Through despair and darkness

Fortune Smiles is a collection of novella-like short stories by award-winning author Adam Johnson. An eclectic collection of unnerving tales, the book explores disturbing aspects of modern existence through characters experiencing tragedy, natural disasters, technological influences and political superstructure.

The characters are as haunting as each story; each one faces darkness from the past, present or future. Set in wildly disparate environments, in both time and geography, the themes of these stories are equally diverse. In the title story, Johnson depicts two defectors from Pyongyang, North Korea, who struggle to adapt to their new lives in Seoul — one cannot forget what and whom he left behind. ‘Nirvana’ portrays a programmer, whose wife has a rare disease, and who finds solace in a digital simulacrum of a recently assassinated president of the United States. In ‘Hurricanes Anonymous’, a young man searches for the mother of his son in a Louisiana devastated by Hurricanes Katrina and Rita. ‘George Orwell Was a Friend of Mine’ traces a former warden of a Stasi prison in East Germany, who vehemently denies his past even as he relives it.

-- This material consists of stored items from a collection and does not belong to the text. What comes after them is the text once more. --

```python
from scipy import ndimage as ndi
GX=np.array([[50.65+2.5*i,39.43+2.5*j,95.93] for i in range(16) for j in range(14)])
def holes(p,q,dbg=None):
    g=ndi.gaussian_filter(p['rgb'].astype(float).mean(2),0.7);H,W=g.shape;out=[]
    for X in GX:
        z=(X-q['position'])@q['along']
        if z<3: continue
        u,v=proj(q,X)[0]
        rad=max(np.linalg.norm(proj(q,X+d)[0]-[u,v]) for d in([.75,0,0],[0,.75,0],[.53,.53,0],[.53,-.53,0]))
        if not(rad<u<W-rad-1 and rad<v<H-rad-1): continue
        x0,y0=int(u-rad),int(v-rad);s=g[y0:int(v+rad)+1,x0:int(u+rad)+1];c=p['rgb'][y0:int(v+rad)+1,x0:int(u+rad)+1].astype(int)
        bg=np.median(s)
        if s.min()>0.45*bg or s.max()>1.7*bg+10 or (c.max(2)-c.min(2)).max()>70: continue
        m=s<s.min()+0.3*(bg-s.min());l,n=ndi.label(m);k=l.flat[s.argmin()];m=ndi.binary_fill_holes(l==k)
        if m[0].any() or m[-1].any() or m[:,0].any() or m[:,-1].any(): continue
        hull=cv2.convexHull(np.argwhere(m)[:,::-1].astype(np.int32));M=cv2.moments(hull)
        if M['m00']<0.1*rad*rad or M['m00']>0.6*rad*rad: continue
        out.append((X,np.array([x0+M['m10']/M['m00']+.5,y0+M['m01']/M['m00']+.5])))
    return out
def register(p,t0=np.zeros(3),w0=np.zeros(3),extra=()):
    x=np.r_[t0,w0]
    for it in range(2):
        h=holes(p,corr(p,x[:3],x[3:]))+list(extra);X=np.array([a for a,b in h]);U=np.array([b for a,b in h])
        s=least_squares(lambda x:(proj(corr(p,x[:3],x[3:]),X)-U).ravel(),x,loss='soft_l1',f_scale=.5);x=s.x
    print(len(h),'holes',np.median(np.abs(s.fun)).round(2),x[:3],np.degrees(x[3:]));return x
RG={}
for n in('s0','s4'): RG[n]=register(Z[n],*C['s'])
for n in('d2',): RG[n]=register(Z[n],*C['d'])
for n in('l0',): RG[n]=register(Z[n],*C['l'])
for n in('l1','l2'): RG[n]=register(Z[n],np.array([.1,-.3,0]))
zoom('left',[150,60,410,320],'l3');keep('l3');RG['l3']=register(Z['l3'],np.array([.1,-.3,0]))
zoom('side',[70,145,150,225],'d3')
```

Spanning across Louisiana, Berlin and the Koreas, the characters are controversial and complex. There is a sense of urgency to the stories and the people inhabiting them, as moral dilemmas and circumstances drag them through an incomprehensible world. Characters are sick, dying or dead; homesick or lost; avoiding temptations that they must face; and in certain stories, facing moral dilemmas and compromising.


Adam Johnson’s latest collection of uneasy short stories presents characters struggling with a displaced and besieged sense of self


The moral dimension leaves the reader both sympathising with the protagonists, and feeling an aversion towards them. The stories are not easy to read; they leave you wading through the mental and emotional morass of characters you would rather not know quite so intimately, but the literary construction is masterful.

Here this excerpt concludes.